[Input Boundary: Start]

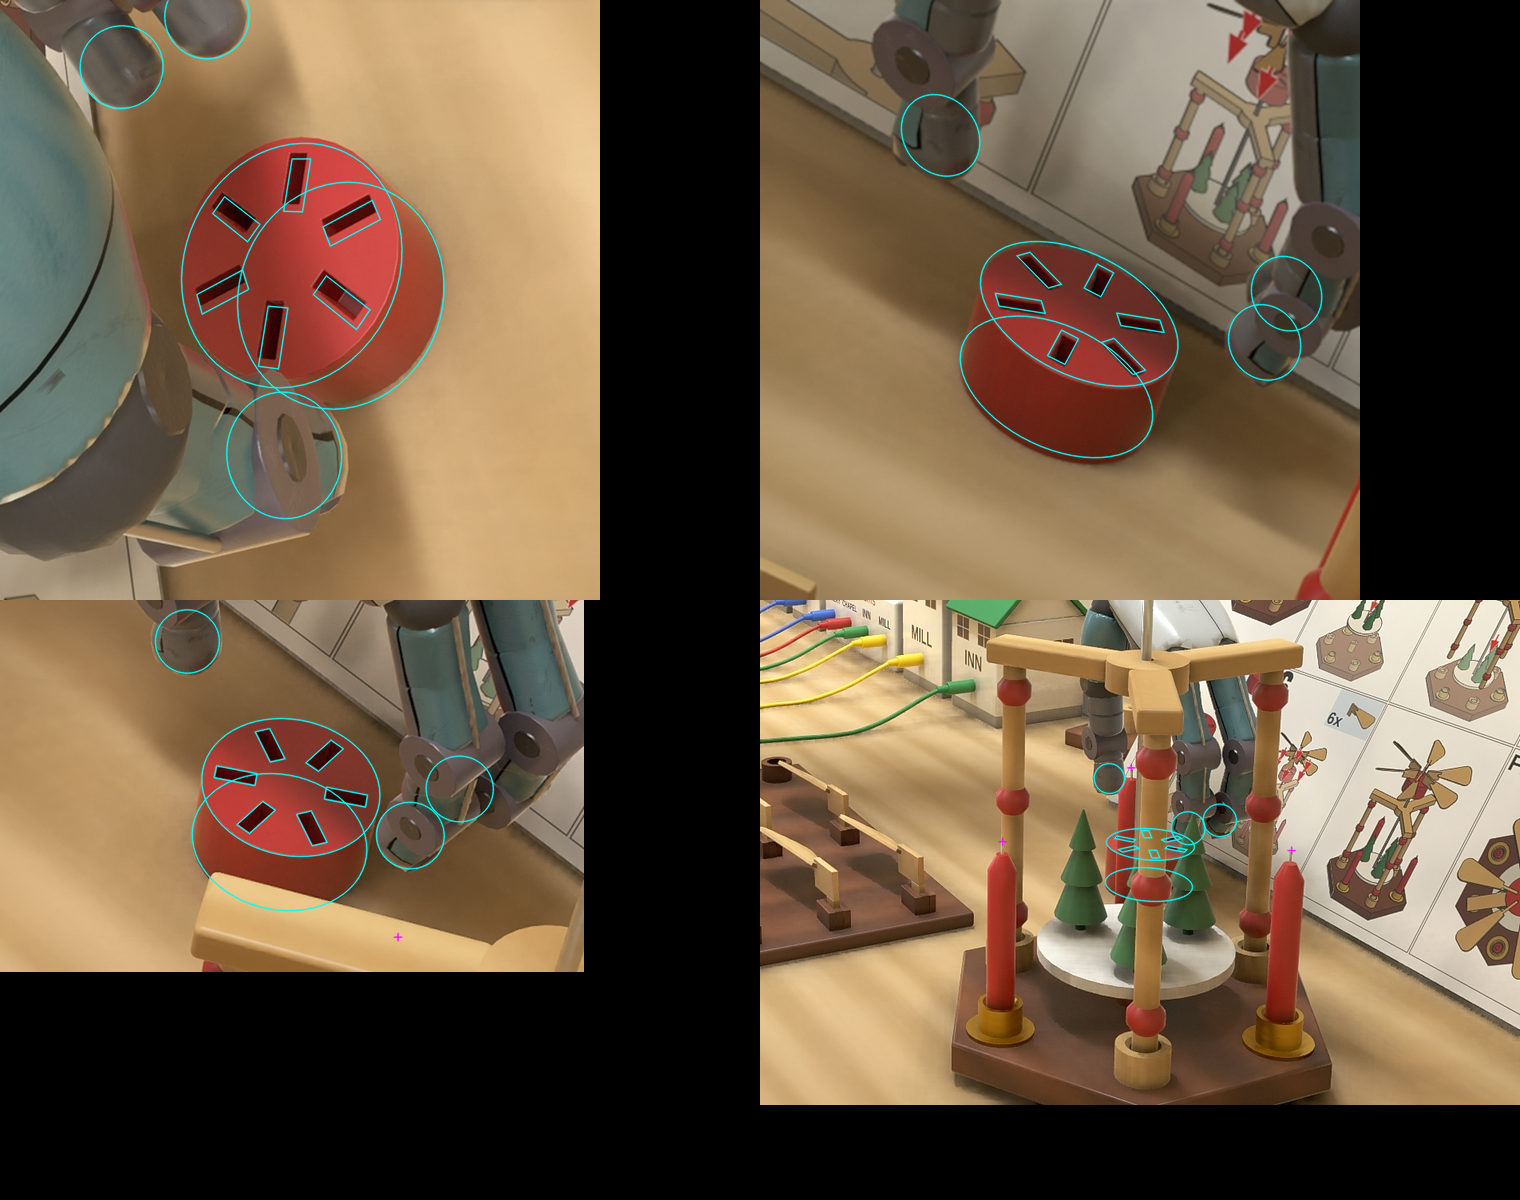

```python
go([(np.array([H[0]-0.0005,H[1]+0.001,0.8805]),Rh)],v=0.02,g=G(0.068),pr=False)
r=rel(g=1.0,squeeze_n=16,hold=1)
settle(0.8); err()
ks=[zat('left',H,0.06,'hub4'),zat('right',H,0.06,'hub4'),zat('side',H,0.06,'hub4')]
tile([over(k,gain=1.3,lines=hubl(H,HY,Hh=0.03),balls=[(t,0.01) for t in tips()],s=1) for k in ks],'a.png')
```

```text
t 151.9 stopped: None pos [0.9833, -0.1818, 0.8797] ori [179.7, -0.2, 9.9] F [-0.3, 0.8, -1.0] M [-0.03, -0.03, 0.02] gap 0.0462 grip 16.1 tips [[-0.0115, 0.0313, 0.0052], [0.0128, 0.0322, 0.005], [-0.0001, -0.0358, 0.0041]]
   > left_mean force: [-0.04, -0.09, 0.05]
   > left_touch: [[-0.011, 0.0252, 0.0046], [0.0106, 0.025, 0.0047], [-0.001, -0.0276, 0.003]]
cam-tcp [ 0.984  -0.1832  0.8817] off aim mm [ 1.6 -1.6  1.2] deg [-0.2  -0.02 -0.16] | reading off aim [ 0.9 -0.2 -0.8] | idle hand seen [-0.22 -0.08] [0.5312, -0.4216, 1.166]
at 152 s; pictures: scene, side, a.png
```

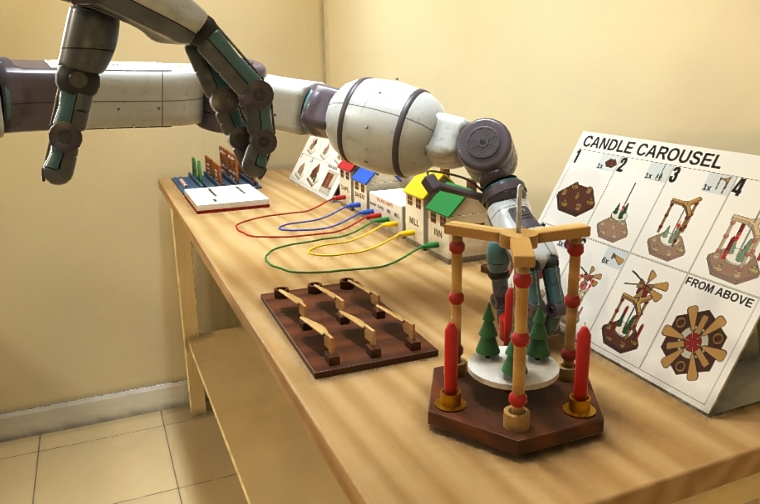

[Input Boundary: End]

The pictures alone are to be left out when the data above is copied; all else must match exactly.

```python
go([(np.array([H[0]-0.0005,H[1]+0.001,0.8805]),Rh)],v=0.02,g=G(0.068),pr=False)
r=rel(g=1.0,squeeze_n=16,hold=1)
settle(0.8); err()
ks=[zat('left',H,0.06,'hub4'),zat('right',H,0.06,'hub4'),zat('side',H,0.06,'hub4')]
tile([over(k,gain=1.3,lines=hubl(H,HY,Hh=0.03),balls=[(t,0.01) for t in tips()],s=1) for k in ks],'a.png')
```

```text
t 151.9 stopped: None pos [0.9833, -0.1818, 0.8797] ori [179.7, -0.2, 9.9] F [-0.3, 0.8, -1.0] M [-0.03, -0.03, 0.02] gap 0.0462 grip 16.1 tips [[-0.0115, 0.0313, 0.0052], [0.0128, 0.0322, 0.005], [-0.0001, -0.0358, 0.0041]]
   > left_mean force: [-0.04, -0.09, 0.05]
   > left_touch: [[-0.011, 0.0252, 0.0046], [0.0106, 0.025, 0.0047], [-0.001, -0.0276, 0.003]]
cam-tcp [ 0.984  -0.1832  0.8817] off aim mm [ 1.6 -1.6  1.2] deg [-0.2  -0.02 -0.16] | reading off aim [ 0.9 -0.2 -0.8] | idle hand seen [-0.22 -0.08] [0.5312, -0.4216, 1.166]
at 152 s; pictures: scene, side, a.png
```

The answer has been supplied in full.